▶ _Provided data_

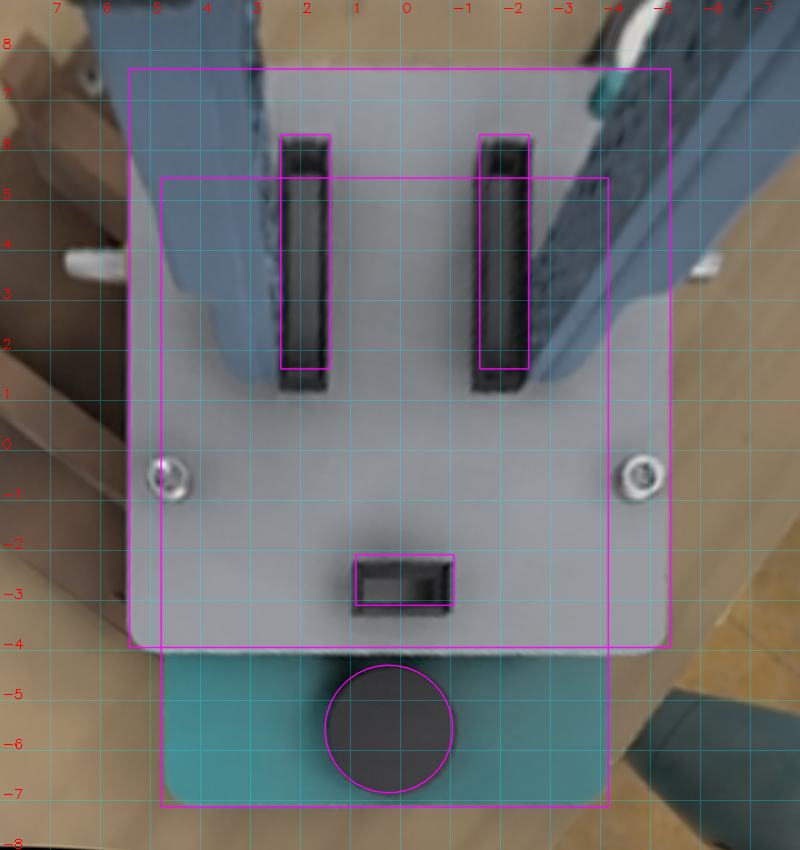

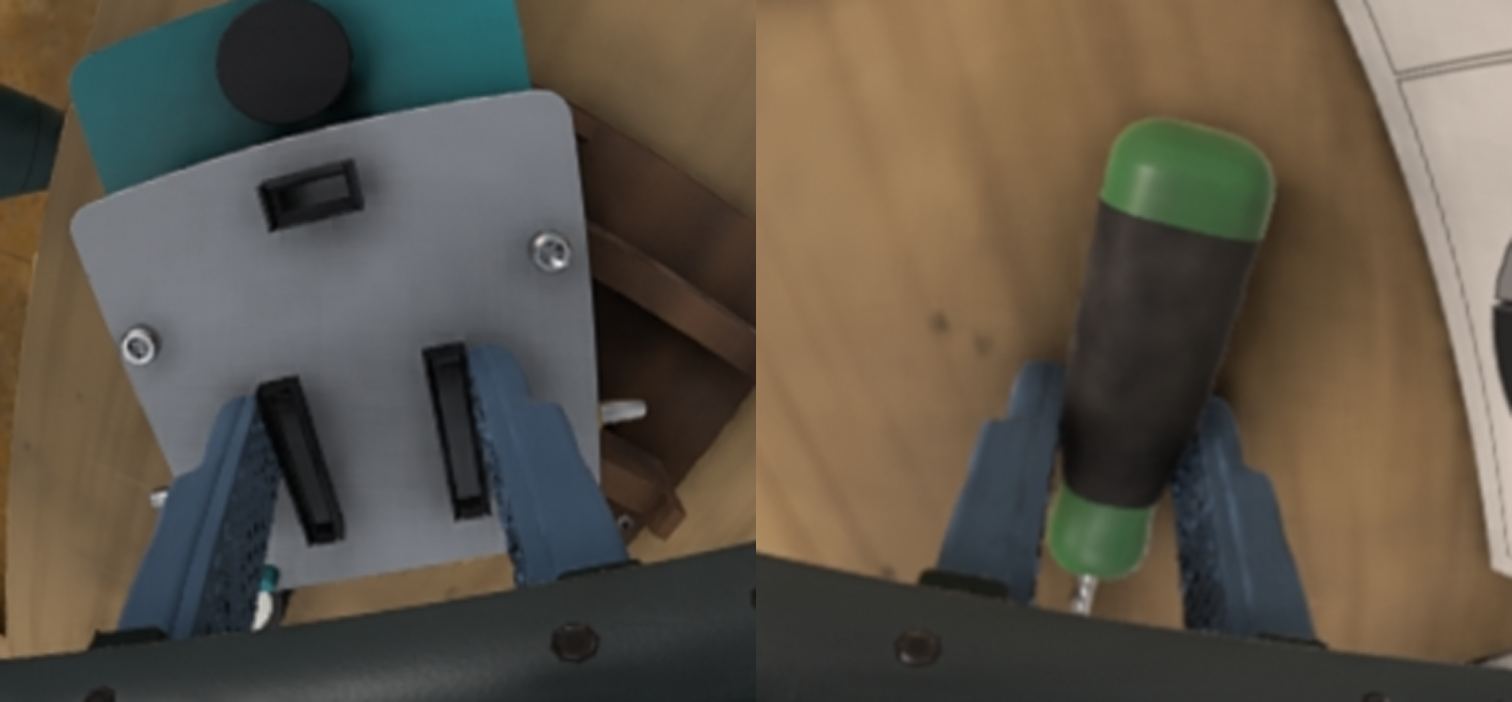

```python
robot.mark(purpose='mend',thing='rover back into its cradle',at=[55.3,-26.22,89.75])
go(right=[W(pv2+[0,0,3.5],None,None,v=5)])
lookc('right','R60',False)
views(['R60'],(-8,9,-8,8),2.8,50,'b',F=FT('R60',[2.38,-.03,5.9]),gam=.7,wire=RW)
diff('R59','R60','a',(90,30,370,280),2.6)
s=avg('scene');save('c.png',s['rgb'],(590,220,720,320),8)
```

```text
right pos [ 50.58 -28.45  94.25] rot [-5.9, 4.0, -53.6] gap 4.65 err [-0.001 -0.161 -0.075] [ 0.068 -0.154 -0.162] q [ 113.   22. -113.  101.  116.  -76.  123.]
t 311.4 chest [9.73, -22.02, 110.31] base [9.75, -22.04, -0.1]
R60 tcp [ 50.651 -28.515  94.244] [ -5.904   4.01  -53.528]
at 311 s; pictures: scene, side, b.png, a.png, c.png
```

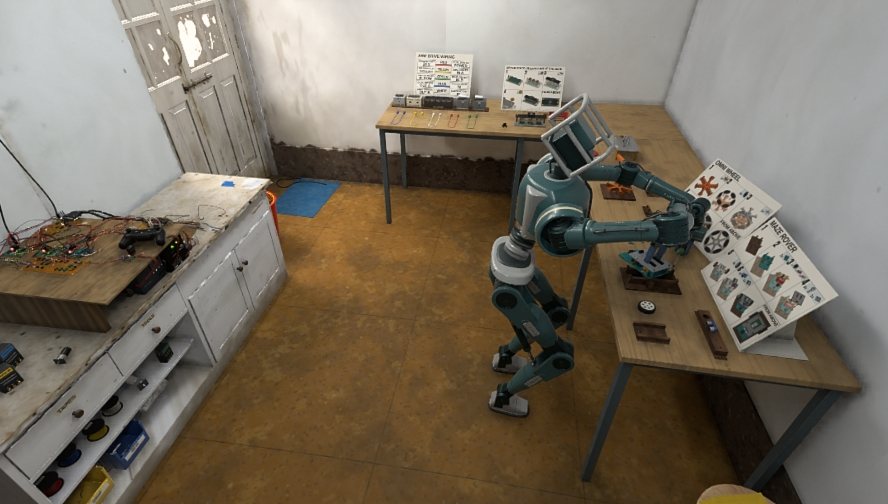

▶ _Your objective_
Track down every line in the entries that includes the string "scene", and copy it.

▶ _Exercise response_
s=avg('scene');save('c.png',s['rgb'],(590,220,720,320),8)
at 311 s; pictures: scene, side, b.png, a.png, c.png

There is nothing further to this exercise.